After a while we stretched. We didn’t say anything, we just stretched. I thought of that scene in Norma when Adalgisa swears to give up the man she loves, who is actually Norma’s secret lover, Pollione. How she vows to beg Pollione to return to Norma. Then Norma and Adalgisa have this beautiful duet where they swear eternal love and friendship. That their loving hearts will beat together for the rest of their lives. Except that Norma is still supposed to end up with Pollione. Maria Callas just rips me apart in that scene.

Yvonne stood up, stretched, and got ready to go. It’s funny, but I almost felt hurt—the way I’d felt earlier when Brian checked the time and got up to leave.

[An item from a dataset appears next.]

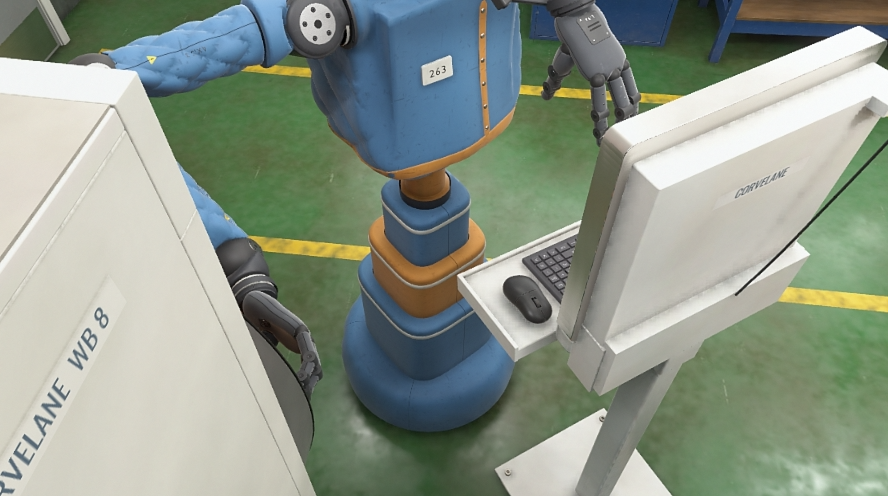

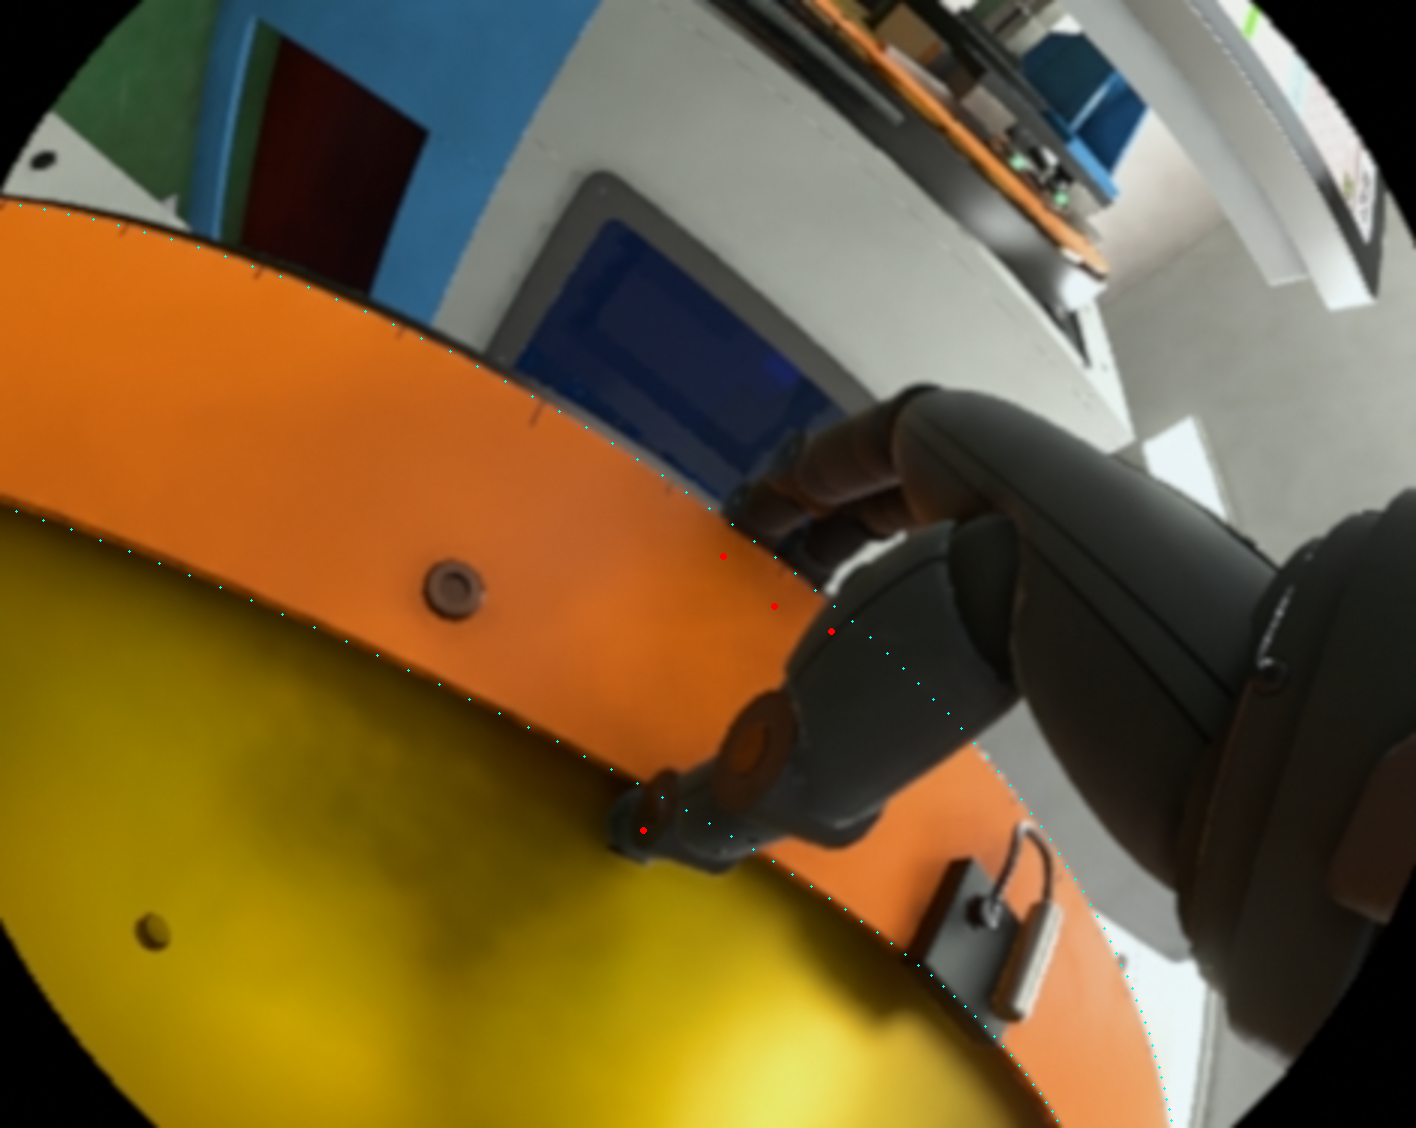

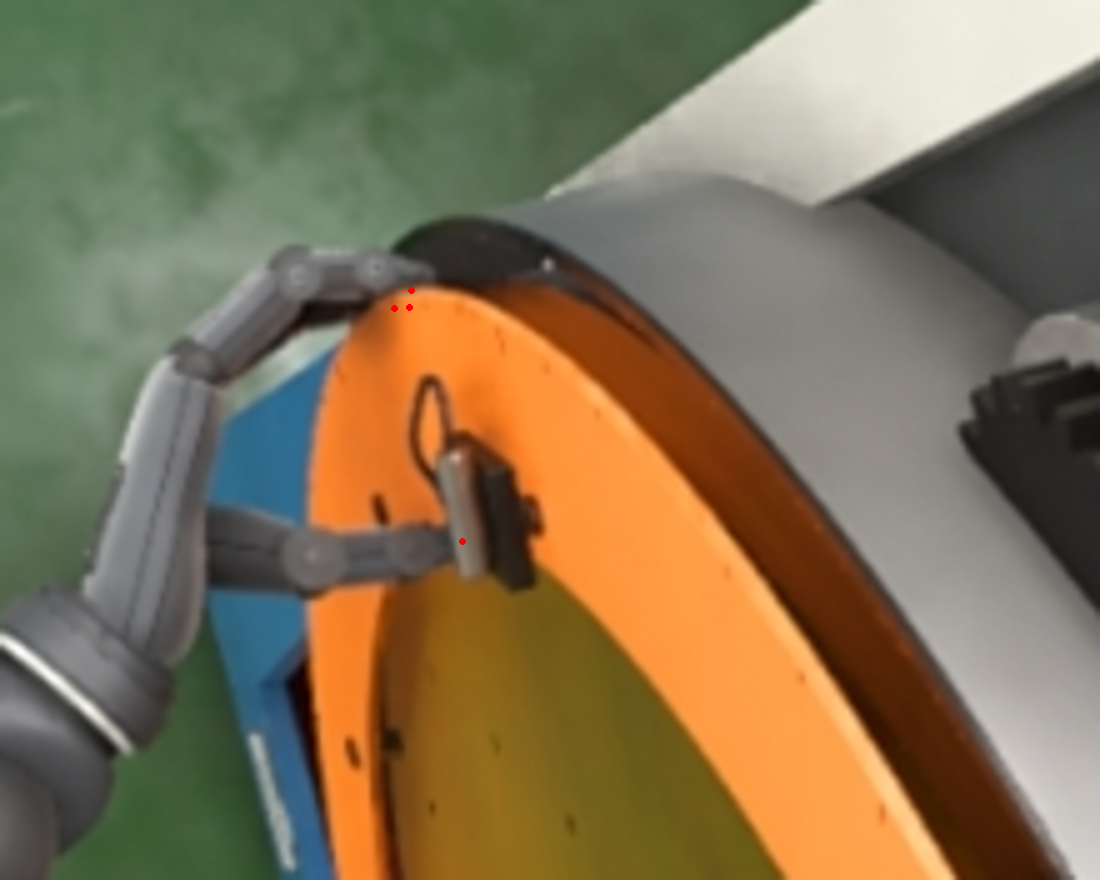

“You going to swim?” she asked. She pulled off her sweatband and pushed her hair back. She stood over me, looking down at me. What could she have seen? My stomach rising and falling. My skin all wet and flushed. Mark’s wife, is that what she thought? Would she have gone to him to beg him to return to me? Would she have chosen me over him? I looked up at her. She looked really beautiful. I shook my head. I thought I was going to cry.

“I have to go,” she said. “I have a date.”

I watched her walk out and didn’t even follow her to the locker room to check her tan line. I didn’t go for a swim. I just lay there breathing.

It was only later that I remembered her saying something about a date. And Mark was going to be home with me. Maybe she was cheating on Mark.